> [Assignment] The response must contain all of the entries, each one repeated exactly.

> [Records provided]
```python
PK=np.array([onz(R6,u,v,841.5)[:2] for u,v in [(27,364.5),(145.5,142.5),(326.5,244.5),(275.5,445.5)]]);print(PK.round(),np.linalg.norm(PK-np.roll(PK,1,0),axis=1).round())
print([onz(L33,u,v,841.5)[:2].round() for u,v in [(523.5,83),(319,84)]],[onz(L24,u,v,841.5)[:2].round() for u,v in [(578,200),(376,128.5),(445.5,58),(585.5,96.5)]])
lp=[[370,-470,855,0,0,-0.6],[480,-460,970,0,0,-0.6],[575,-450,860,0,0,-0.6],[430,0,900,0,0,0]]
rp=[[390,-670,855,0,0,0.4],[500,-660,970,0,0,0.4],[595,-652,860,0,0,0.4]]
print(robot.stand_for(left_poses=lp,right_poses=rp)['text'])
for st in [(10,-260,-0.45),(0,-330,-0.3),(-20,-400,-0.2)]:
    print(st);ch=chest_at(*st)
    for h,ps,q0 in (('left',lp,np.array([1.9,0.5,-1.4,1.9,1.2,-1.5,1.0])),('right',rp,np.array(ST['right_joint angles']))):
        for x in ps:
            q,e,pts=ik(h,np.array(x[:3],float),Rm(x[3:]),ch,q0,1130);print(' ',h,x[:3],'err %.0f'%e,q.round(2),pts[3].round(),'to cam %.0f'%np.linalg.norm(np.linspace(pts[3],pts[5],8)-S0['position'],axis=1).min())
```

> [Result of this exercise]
```python
PK=np.array([onz(R6,u,v,841.5)[:2] for u,v in [(27,364.5),(145.5,142.5),(326.5,244.5),(275.5,445.5)]]);print(PK.round(),np.linalg.norm(PK-np.roll(PK,1,0),axis=1).round())
print([onz(L33,u,v,841.5)[:2].round() for u,v in [(523.5,83),(319,84)]],[onz(L24,u,v,841.5)[:2].round() for u,v in [(578,200),(376,128.5),(445.5,58),(585.5,96.5)]])
lp=[[370,-470,855,0,0,-0.6],[480,-460,970,0,0,-0.6],[575,-450,860,0,0,-0.6],[430,0,900,0,0,0]]
rp=[[390,-670,855,0,0,0.4],[500,-660,970,0,0,0.4],[595,-652,860,0,0,0.4]]
print(robot.stand_for(left_poses=lp,right_poses=rp)['text'])
for st in [(10,-260,-0.45),(0,-330,-0.3),(-20,-400,-0.2)]:
    print(st);ch=chest_at(*st)
    for h,ps,q0 in (('left',lp,np.array([1.9,0.5,-1.4,1.9,1.2,-1.5,1.0])),('right',rp,np.array(ST['right_joint angles']))):
        for x in ps:
            q,e,pts=ik(h,np.array(x[:3],float),Rm(x[3:]),ch,q0,1130);print(' ',h,x[:3],'err %.0f'%e,q.round(2),pts[3].round(),'to cam %.0f'%np.linalg.norm(np.linspace(pts[3],pts[5],8)-S0['position'],axis=1).min())
```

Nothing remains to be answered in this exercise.